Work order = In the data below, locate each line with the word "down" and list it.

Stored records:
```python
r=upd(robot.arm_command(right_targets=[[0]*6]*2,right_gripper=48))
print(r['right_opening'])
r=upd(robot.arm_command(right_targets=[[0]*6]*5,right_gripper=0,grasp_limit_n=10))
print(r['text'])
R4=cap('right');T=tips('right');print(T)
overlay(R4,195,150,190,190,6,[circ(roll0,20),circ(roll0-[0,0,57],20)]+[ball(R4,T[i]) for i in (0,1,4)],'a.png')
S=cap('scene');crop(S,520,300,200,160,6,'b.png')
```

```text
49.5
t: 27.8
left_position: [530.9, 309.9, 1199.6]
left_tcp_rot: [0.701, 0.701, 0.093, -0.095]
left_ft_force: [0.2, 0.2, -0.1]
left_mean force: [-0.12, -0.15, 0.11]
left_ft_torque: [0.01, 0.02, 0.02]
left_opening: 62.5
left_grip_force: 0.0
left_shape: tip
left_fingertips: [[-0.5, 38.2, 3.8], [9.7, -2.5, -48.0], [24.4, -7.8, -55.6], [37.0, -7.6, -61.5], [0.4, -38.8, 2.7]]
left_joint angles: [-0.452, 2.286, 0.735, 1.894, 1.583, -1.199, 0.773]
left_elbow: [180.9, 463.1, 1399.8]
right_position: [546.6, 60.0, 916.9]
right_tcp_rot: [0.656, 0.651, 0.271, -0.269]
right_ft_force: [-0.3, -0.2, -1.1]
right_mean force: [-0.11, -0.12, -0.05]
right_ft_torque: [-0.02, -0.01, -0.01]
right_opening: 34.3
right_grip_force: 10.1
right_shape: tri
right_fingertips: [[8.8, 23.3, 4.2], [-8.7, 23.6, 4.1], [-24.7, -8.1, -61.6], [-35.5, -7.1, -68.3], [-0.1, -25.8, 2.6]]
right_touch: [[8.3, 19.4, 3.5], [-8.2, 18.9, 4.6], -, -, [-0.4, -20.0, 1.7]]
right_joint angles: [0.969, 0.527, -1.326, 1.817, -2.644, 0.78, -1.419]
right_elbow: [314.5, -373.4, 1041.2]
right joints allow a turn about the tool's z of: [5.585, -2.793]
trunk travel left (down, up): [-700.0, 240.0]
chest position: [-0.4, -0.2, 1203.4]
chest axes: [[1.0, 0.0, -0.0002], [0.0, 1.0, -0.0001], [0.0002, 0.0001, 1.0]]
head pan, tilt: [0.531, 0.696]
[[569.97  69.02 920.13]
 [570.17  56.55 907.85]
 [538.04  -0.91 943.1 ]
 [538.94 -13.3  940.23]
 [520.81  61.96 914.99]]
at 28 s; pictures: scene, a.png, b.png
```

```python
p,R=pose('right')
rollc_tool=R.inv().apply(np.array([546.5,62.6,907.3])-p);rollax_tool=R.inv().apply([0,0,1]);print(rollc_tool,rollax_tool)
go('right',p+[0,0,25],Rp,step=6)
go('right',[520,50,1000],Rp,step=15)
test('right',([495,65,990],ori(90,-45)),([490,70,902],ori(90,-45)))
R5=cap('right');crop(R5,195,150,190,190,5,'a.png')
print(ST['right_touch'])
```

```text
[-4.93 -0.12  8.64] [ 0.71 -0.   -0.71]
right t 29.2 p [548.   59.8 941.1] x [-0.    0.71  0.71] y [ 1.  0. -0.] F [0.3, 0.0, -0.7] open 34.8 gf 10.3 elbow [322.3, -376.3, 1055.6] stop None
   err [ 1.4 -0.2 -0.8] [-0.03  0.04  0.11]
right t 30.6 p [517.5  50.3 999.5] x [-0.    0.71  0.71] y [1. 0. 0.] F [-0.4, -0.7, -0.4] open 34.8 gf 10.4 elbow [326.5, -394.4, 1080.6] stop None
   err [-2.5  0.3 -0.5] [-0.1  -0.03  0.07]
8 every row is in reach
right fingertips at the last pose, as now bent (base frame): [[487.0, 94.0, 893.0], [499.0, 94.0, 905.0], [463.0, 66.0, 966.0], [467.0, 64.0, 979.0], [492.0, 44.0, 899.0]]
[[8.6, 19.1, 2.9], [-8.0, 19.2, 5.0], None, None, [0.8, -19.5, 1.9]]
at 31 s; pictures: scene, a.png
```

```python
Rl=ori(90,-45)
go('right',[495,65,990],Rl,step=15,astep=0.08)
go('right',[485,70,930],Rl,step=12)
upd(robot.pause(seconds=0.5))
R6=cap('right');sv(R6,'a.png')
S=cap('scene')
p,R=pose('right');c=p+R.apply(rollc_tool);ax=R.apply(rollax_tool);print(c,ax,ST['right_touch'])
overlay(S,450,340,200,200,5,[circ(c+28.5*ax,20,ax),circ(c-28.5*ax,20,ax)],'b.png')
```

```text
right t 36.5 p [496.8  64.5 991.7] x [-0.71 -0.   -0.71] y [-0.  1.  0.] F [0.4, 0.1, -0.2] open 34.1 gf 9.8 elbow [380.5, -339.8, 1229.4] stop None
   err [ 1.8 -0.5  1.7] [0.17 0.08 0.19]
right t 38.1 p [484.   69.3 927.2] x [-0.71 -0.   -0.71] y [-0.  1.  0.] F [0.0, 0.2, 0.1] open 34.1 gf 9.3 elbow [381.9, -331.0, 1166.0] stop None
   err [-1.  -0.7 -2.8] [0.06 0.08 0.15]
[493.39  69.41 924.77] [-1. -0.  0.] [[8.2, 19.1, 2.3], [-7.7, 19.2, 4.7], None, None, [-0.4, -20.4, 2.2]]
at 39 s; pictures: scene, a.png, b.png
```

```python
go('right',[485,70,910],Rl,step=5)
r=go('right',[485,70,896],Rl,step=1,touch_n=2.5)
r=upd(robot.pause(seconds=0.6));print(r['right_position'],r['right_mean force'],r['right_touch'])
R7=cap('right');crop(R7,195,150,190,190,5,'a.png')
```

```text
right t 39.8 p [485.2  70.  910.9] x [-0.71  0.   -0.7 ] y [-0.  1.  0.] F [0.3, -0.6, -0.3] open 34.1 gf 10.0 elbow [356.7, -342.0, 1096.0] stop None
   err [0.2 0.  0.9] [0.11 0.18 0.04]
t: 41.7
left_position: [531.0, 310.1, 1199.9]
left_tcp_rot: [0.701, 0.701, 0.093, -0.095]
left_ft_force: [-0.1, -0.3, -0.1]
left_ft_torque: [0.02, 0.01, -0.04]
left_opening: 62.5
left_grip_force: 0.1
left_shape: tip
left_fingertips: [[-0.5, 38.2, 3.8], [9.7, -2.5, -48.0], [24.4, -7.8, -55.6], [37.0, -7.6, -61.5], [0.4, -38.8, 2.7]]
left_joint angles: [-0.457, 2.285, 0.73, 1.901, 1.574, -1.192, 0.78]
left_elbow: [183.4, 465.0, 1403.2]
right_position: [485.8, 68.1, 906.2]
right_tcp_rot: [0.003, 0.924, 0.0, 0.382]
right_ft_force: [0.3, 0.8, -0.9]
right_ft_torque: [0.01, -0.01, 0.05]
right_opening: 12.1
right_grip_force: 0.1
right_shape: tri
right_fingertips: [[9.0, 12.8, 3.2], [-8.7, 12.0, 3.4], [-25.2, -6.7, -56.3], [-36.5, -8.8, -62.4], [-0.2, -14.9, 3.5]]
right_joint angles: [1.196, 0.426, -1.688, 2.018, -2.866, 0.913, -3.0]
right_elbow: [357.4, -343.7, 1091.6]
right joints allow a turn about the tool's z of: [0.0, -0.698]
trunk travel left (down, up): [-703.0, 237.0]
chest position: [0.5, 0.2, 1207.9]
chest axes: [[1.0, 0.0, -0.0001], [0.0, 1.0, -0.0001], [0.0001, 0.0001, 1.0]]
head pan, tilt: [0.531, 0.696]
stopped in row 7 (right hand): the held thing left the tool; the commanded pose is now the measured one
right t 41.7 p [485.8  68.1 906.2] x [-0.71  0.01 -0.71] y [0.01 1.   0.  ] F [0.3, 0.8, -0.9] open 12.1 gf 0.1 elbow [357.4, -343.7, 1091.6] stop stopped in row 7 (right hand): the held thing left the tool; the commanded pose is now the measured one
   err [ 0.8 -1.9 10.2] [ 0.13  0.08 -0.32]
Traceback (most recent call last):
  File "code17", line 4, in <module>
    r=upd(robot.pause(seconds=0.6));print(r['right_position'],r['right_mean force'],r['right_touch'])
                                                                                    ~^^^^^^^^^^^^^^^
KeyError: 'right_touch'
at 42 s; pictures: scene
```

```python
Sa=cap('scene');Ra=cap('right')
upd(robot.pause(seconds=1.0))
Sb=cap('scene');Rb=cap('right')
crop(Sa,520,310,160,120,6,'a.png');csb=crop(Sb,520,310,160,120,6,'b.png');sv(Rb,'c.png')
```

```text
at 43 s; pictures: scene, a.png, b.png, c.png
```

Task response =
trunk travel left (down, up): [-700.0, 240.0]
trunk travel left (down, up): [-703.0, 237.0]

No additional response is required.